A quick example, so the words stick
Watch how the vocabulary stacks up in one hand. You’re on the button with A♠ K♠. A nit opens from under the gun, you call to stay in position, everyone else folds.
The flop comes K♦ 7♣ 2♠ — you’ve hit top pair with the best kicker. The nit fires a continuation bet; you call to keep their range wide. The turn is a blank, the 4♥. Now the nit checks, and you bet for value. They call.
The river brings the 5♠. The nit checks again, you bet, and they tank before mucking — a textbook nit, folding anything but the nuts. You drag the pot. That single hand used a dozen glossary terms, and now they should all read like normal English.
Keep going
You don’t need to memorize everything here in one sitting. Bookmark the page, learn the stage and position words first because they come up every hand, and let the slang sink in as you hear it. When a specific term trips you up, the dedicated explainers — starting with the fish and the nit — go deeper than any single table can.
Frequently asked
What are the most important poker terms for beginners?

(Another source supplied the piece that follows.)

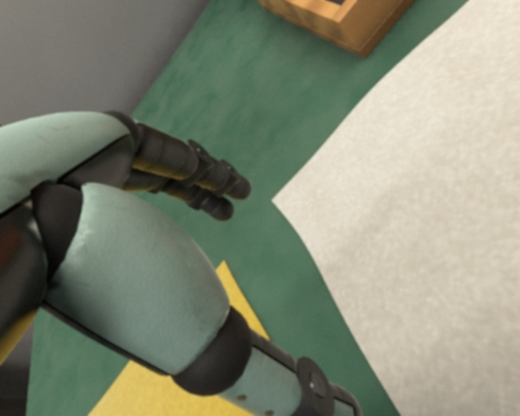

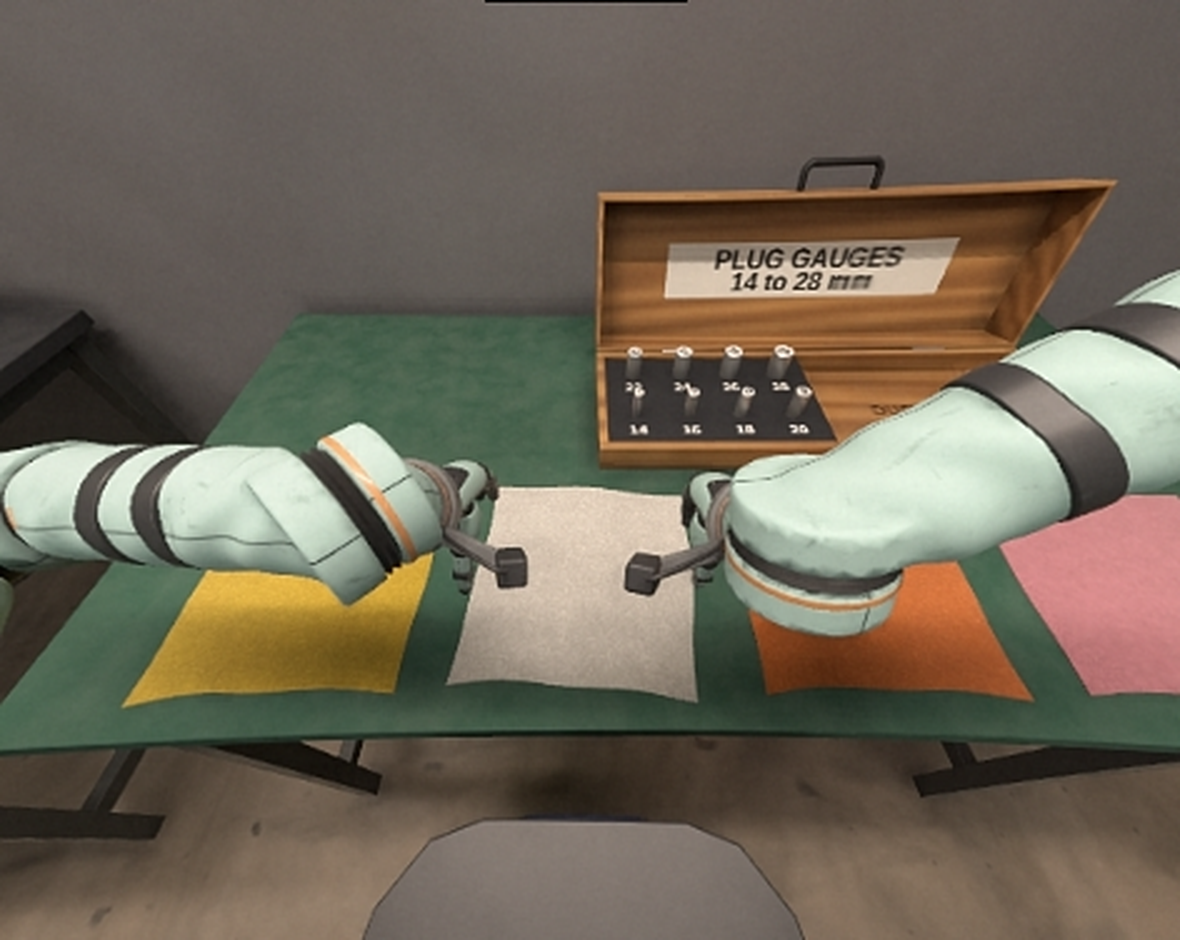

Start with the blinds, the flop, turn, and river, position words like the button and under the gun, and core actions: check, call, raise, fold, and all-in. Those cover almost every spoken word at a low-stakes table.
What is the difference between poker terminology and poker slang?
Terminology is the official vocabulary of the rules — pot, board, showdown, kicker. Slang is the table nickname layer on top of it: fish, nit, donk, whale. Both appear in everyday play, but only the terminology shows up in a rulebook.
How do I learn poker terms quickly?
Group them by stage of the hand — preflop, flop, turn, river, showdown — rather than memorizing an alphabetical list. Each term then attaches to a moment you actually experience while playing, which is far easier to recall.
What does GTO mean in poker?
GTO stands for game theory optimal — a balanced, mathematically grounded strategy that can't be exploited even if your opponent knows it. It's the opposite of an exploitative style that targets a specific player's mistakes.